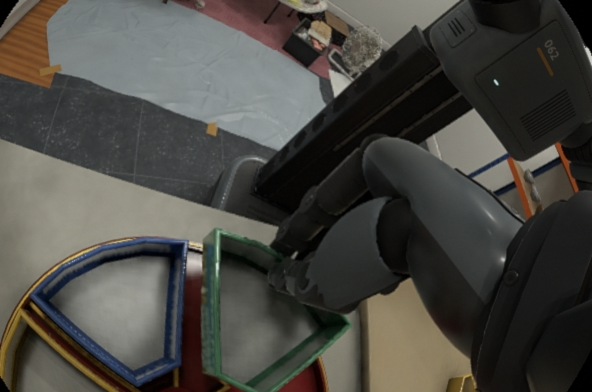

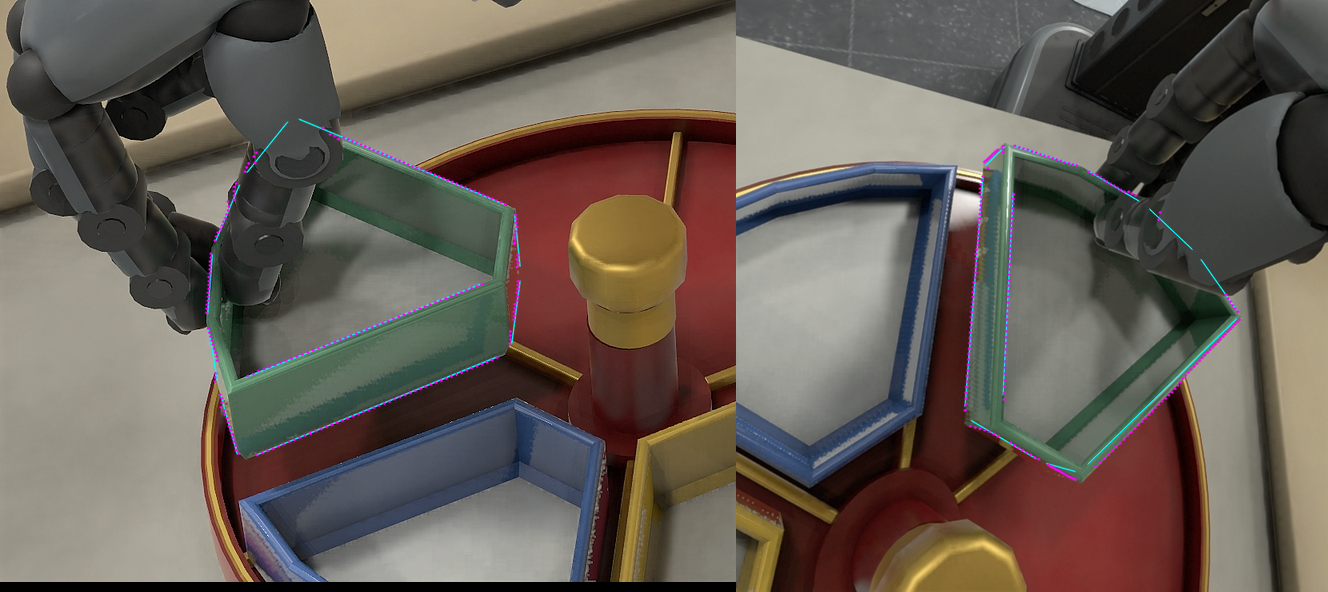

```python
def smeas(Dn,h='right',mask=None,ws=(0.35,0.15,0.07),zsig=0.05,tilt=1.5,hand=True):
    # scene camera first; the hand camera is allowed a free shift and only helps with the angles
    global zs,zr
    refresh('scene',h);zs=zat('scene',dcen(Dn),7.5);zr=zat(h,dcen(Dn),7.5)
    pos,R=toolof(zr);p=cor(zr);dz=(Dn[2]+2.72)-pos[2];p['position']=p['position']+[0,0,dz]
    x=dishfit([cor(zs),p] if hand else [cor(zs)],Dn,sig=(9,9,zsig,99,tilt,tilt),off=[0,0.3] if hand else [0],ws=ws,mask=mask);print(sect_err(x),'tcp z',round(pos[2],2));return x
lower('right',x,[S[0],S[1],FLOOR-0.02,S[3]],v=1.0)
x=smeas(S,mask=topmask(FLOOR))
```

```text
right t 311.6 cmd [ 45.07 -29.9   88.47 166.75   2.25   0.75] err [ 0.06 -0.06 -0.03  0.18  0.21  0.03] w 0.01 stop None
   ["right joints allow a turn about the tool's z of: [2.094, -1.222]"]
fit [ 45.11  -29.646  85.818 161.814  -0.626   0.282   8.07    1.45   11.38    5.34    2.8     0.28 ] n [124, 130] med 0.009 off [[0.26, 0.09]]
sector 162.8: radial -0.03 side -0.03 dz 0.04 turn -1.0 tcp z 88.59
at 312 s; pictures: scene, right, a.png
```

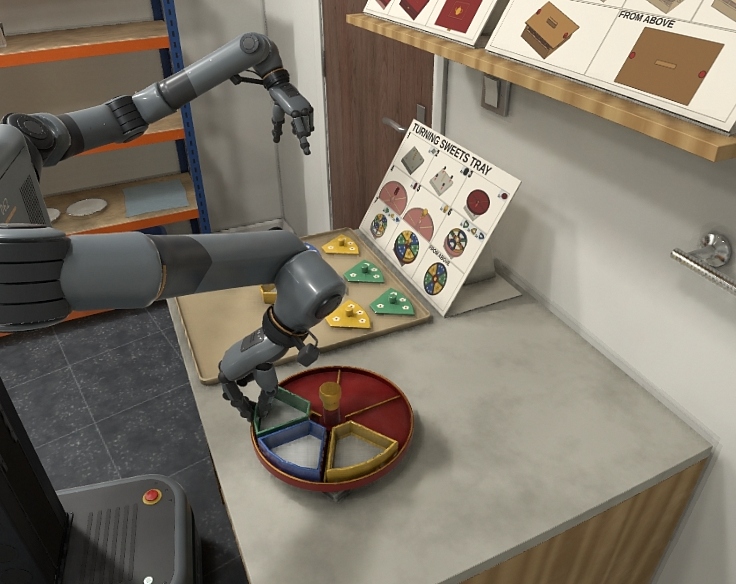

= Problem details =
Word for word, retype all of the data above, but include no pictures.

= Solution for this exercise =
```python
def smeas(Dn,h='right',mask=None,ws=(0.35,0.15,0.07),zsig=0.05,tilt=1.5,hand=True):
    # scene camera first; the hand camera is allowed a free shift and only helps with the angles
    global zs,zr
    refresh('scene',h);zs=zat('scene',dcen(Dn),7.5);zr=zat(h,dcen(Dn),7.5)
    pos,R=toolof(zr);p=cor(zr);dz=(Dn[2]+2.72)-pos[2];p['position']=p['position']+[0,0,dz]
    x=dishfit([cor(zs),p] if hand else [cor(zs)],Dn,sig=(9,9,zsig,99,tilt,tilt),off=[0,0.3] if hand else [0],ws=ws,mask=mask);print(sect_err(x),'tcp z',round(pos[2],2));return x
lower('right',x,[S[0],S[1],FLOOR-0.02,S[3]],v=1.0)
x=smeas(S,mask=topmask(FLOOR))
```

```text
right t 311.6 cmd [ 45.07 -29.9   88.47 166.75   2.25   0.75] err [ 0.06 -0.06 -0.03  0.18  0.21  0.03] w 0.01 stop None
   ["right joints allow a turn about the tool's z of: [2.094, -1.222]"]
fit [ 45.11  -29.646  85.818 161.814  -0.626   0.282   8.07    1.45   11.38    5.34    2.8     0.28 ] n [124, 130] med 0.009 off [[0.26, 0.09]]
sector 162.8: radial -0.03 side -0.03 dz 0.04 turn -1.0 tcp z 88.59
at 312 s; pictures: scene, right, a.png
```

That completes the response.